Or, s’il est clair que les manifestants disposent d’armes à feu, et parfois d’armes automatiques, le rapport entre le nombre de tués est de l’ordre de deux manifestants pour un policier. Par ailleurs, la thèse d’un armement par les États-Unis, si elle obéit à une logique de communication de Moscou, ne résiste pas à l’analyse. En effet, l’Ukraine est un des pays les plus "armés" au monde : plus de 400 000 armes à feu seraient détenues légalement par des habitants de Kiev et au moins 2,5 millions dans tout le pays. Selon le porte parole de l’association des porteurs d’armes d’Ukraine, qui milite pour le droit de chaque citoyen de porter une arme, en comptant les armes détenues illégalement, on arriverait à 3 millions et demi dans un pays de 45 millions d’habitants ! Ce qui explique comment la situation peut tourner à la guerre civile et au bain de sang sans qu’une intervention extérieure soit nécessaire.

Comment les occidentaux peuvent-ils réagir ?

Vladimir Poutine semble donc décidé à agir vite pour reprendre les choses en main en Ukraine. Le seul mystère reste le choix du moment, en plein milieu des Jeux Olympiques de Sotchi. Mais l’évolution de la situation ne lui a peut-être pas laissé le choix.

Du reste, si l’on veut bien reprendre cette liste, il n’y a là rien de bien surprenant : Prague 1948, Budapest 1956, Prague 1968, Varsovie 1981, Géorgie 2008… (on pourrait aussi ajouter : Damas 2011-20… ), à l’exception de la courte parenthèse de l’éclatement de l’Union soviétique sous Gorbatchev et Eltsine qui permit à une partie du bloc de se rapprocher de l’Europe occidentale, l’histoire moderne n’est qu’une longue suite de tentatives de la Russie pour étendre ou consolider son influence face à l’Occident.
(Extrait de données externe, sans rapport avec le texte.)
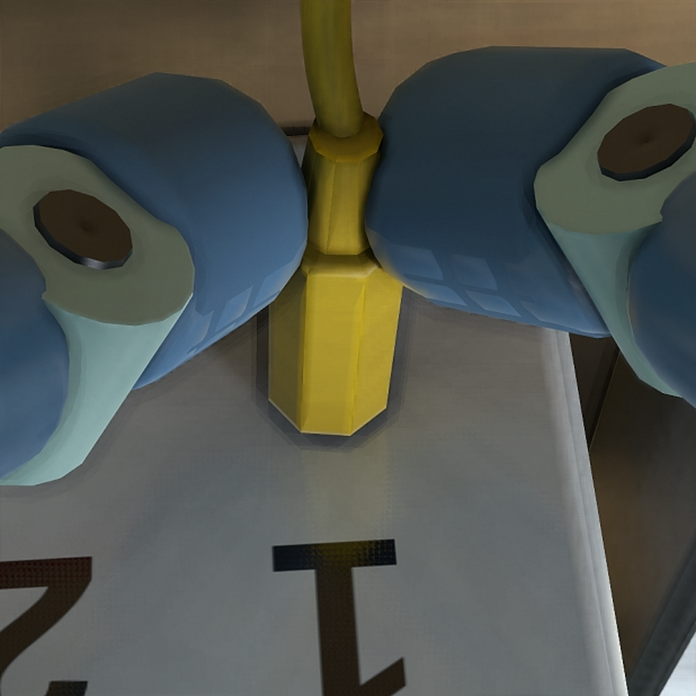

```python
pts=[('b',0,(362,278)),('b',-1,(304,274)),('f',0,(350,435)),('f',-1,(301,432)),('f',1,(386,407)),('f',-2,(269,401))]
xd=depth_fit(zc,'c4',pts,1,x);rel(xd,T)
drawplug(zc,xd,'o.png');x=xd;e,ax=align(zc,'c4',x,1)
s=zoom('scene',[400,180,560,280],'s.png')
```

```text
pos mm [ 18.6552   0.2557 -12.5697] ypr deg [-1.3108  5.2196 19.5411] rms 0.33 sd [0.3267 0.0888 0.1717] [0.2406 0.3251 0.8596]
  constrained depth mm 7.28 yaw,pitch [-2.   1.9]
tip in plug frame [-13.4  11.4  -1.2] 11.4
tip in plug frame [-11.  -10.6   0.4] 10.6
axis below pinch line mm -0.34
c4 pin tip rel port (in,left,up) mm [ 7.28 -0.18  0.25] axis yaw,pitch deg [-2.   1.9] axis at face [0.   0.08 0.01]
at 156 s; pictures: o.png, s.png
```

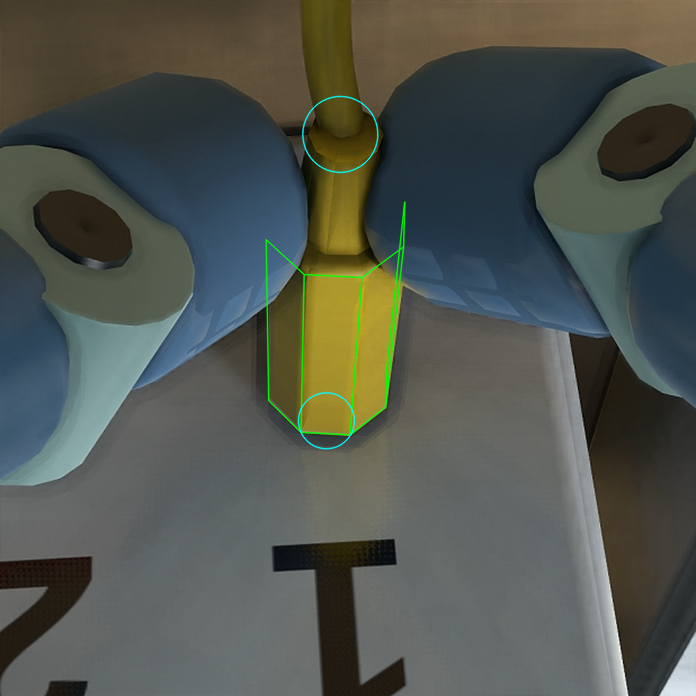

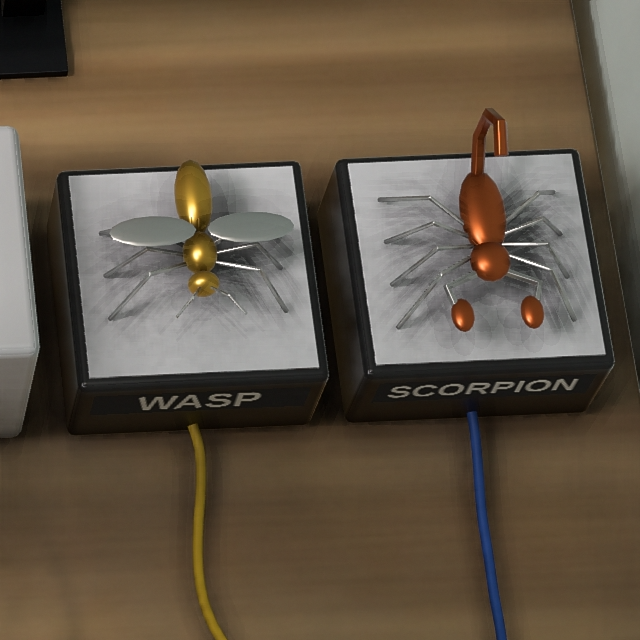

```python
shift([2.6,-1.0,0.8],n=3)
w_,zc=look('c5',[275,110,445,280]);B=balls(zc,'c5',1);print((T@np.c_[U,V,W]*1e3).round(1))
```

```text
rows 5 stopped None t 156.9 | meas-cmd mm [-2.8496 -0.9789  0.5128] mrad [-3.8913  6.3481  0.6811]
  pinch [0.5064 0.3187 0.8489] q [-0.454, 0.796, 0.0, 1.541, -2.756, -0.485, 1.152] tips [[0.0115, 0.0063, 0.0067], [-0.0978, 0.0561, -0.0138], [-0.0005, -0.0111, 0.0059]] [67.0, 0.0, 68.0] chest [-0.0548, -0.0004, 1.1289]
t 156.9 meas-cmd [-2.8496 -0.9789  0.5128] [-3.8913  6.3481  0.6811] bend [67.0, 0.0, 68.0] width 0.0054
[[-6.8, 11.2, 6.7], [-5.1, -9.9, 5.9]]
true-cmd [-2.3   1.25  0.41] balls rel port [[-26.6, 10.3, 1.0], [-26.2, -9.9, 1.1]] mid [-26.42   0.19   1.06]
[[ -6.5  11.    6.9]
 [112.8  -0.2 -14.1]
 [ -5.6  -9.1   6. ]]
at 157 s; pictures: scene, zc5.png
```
Qui, à chaque fois, a laissé faire.

Vladimir Poutine n’a-t-il pas dit lui même que la désintégration de l’Union soviétique était à ses yeux "la plus grande catastrophe stratégique qu’avait connue la Russie" ? Il est clair que depuis qu’il exerce le contrôle à Moscou, il veut arrêter l’hémorragie.
Dans ces conditions, la question qui se pose est : comment doivent réagir les Occidentaux et plus particulièrement l’Union européenne ? Claquer la porte des JO, comme le prône Bernard-Henri Lévy ? Très irréaliste et sans doute sans grand effet durable. Prendre des sanctions économiques contre les dirigeants ukrainiens ?

C’est parfait pour se donner bonne conscience mais cela risque de ne pas être plus efficace que contre la Syrie et serait sans doute le meilleur moyen de jeter encore plus l’Ukraine dans les bras des Russes.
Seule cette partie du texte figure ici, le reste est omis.